本番に臨む大空星南一行

 訓練に明け暮れるうちにアッという間に月日は経ち、年が明けた。公開試合への招待と成績次第で編入可という約束も取り付け、今はその会場となる養成学校に向けて移動する電車の中。向かい合わせの座席で気合を高めている教え子を眺めている。
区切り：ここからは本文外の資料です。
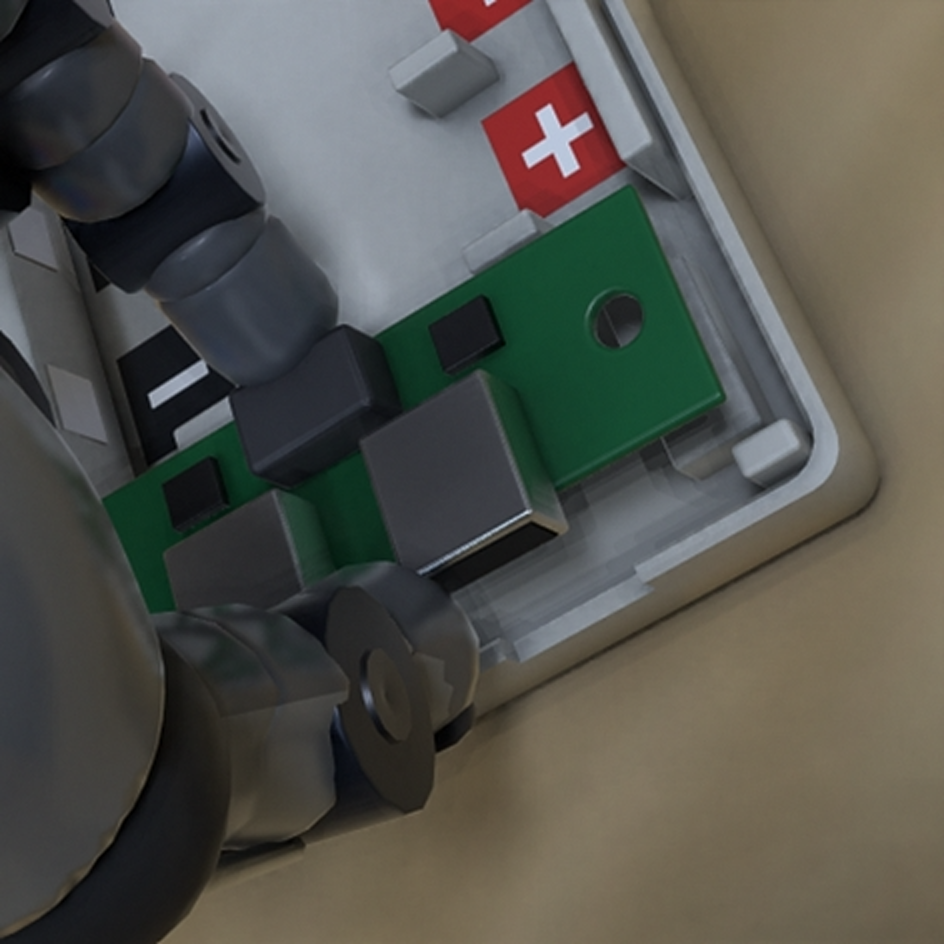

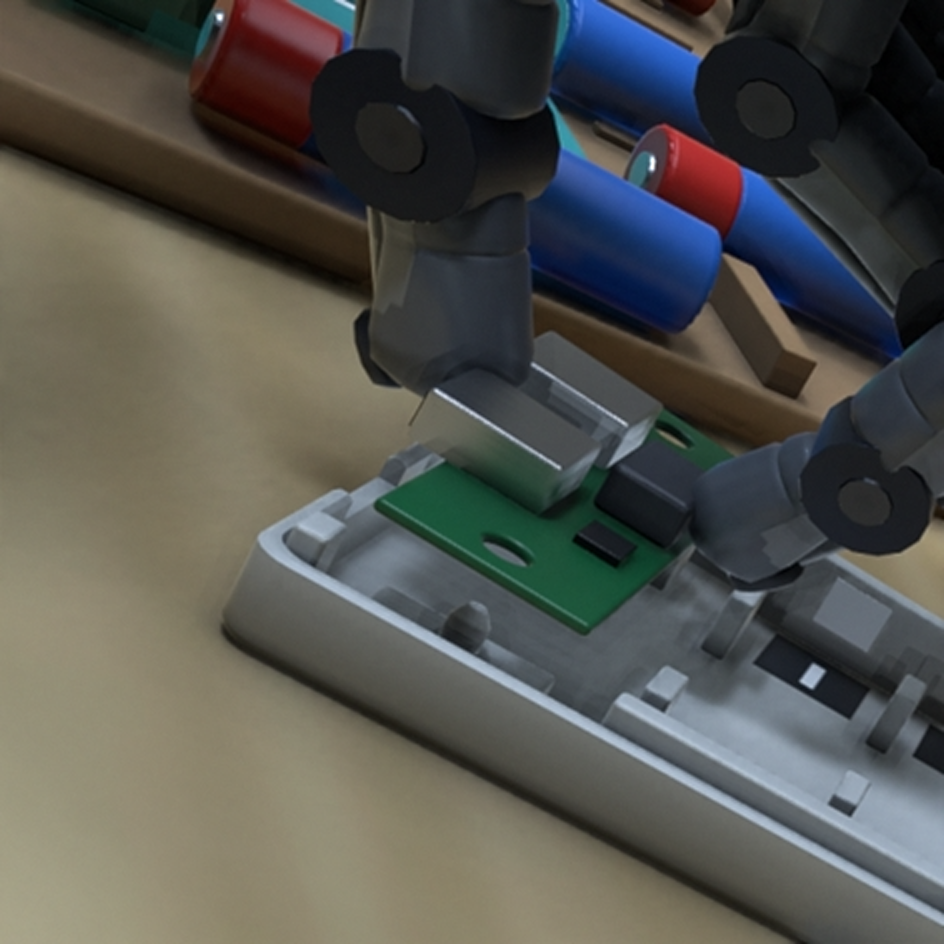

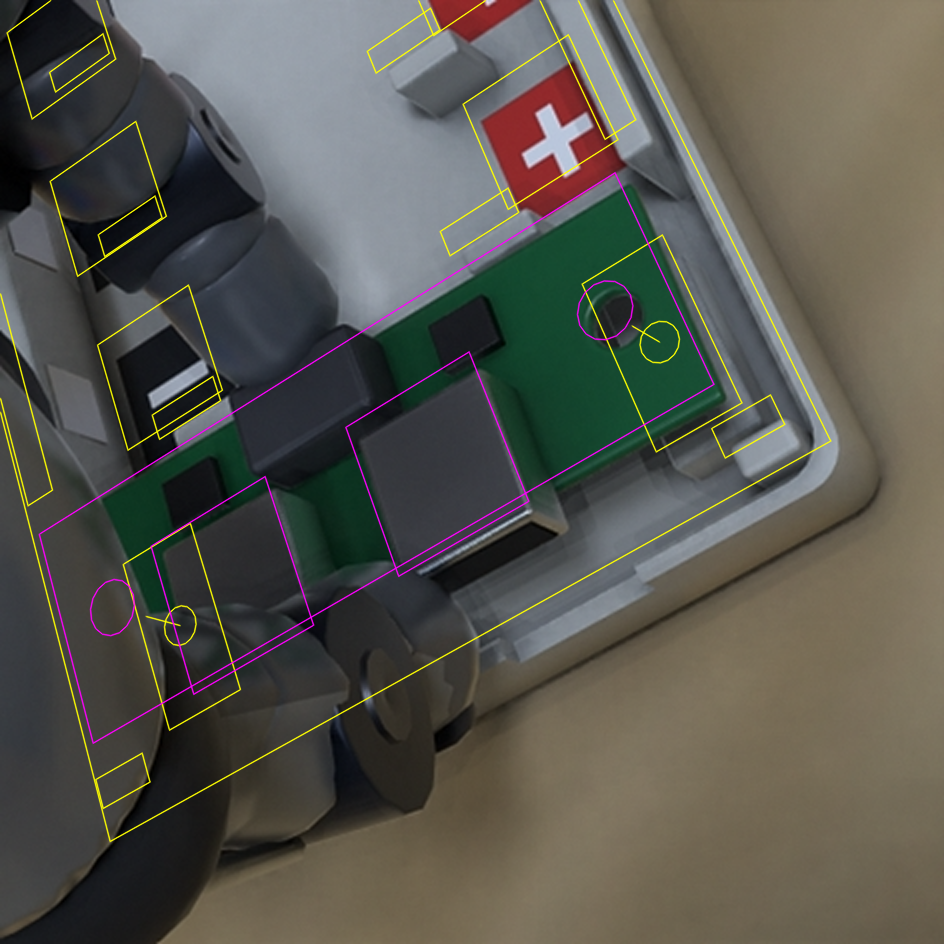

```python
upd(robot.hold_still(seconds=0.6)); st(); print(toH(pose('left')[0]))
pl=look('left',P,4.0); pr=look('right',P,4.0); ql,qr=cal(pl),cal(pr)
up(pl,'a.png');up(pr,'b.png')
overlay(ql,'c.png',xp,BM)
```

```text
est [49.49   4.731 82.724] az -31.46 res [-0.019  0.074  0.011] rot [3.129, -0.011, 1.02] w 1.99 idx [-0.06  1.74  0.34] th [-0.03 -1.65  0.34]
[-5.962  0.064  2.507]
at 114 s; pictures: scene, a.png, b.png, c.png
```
「いよいよ今日が本番! 色々あったけど、みんながんばろうね!」

「本当に色々ありましたわよえ。……部長が『イデアエフェクトどんどん強くなるサプリ』などというフザけた詐欺商品に引っかかったり」

「ちょっ、それ言わないで……。まだ引きずってる」

「あれ凄かったよね! 星南さんが売ってた会社に乗り込んで行って、ビルごと無くなって、一旦逮捕されて」

「それ私も引きずってるからやめてね。……そういうのよりちゃんと、試合に向けて結束を高めるような思い出話をしなさいよ」

 話題が妙な方向に逸れていたので指摘して修正すると、三人はワイワイとこの三か月弱を振り返って語り始めた。元気いっぱいにはしゃぐ様子は連別府と愛近は素のようでも偶川は少々無理をしているように見える。緊張が強いのだろう。

 気になるので声をかけてみることにした。

「偶川、試合が不安?」

 一瞬戸惑う顔つきをして、それから作り笑い。更に時間をかけて小さく頷いた。

「正直に言うと……はい。なにしろ本当の実戦は初めてですし、知らない人と戦う――試合するのって初めてだからどうしても……すみません」

 本人は意識しているのかいないのか、偶川は出会った当初に比べ自分の気持ちを素直に打ち明けるようになった。虚勢というより自分自身に無関心であるような部分があったので、こうして気持ちを打ち明けてくれると励ますこともできてそばにいて安心できる。おかげで私への苦情も増えたけれど。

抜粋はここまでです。